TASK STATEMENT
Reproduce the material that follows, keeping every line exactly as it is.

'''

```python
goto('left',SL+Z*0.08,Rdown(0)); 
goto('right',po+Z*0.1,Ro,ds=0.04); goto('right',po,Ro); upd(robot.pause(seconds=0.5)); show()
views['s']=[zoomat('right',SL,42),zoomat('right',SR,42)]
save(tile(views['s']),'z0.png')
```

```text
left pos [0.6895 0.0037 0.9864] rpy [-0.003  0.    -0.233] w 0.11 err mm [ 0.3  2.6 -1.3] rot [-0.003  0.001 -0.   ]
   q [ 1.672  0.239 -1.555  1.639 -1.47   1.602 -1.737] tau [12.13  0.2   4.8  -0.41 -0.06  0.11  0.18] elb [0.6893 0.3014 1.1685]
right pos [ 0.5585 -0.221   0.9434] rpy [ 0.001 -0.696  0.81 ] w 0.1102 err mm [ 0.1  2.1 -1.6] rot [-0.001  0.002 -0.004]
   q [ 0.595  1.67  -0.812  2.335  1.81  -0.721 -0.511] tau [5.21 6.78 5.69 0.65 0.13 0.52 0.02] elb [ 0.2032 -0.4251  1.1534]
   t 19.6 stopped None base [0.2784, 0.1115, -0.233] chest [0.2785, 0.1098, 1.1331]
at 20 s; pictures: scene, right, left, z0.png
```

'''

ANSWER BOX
```python
goto('left',SL+Z*0.08,Rdown(0)); 
goto('right',po+Z*0.1,Ro,ds=0.04); goto('right',po,Ro); upd(robot.pause(seconds=0.5)); show()
views['s']=[zoomat('right',SL,42),zoomat('right',SR,42)]
save(tile(views['s']),'z0.png')
```

```text
left pos [0.6895 0.0037 0.9864] rpy [-0.003  0.    -0.233] w 0.11 err mm [ 0.3  2.6 -1.3] rot [-0.003  0.001 -0.   ]
   q [ 1.672  0.239 -1.555  1.639 -1.47   1.602 -1.737] tau [12.13  0.2   4.8  -0.41 -0.06  0.11  0.18] elb [0.6893 0.3014 1.1685]
right pos [ 0.5585 -0.221   0.9434] rpy [ 0.001 -0.696  0.81 ] w 0.1102 err mm [ 0.1  2.1 -1.6] rot [-0.001  0.002 -0.004]
   q [ 0.595  1.67  -0.812  2.335  1.81  -0.721 -0.511] tau [5.21 6.78 5.69 0.65 0.13 0.52 0.02] elb [ 0.2032 -0.4251  1.1534]
   t 19.6 stopped None base [0.2784, 0.1115, -0.233] chest [0.2785, 0.1098, 1.1331]
at 20 s; pictures: scene, right, left, z0.png
```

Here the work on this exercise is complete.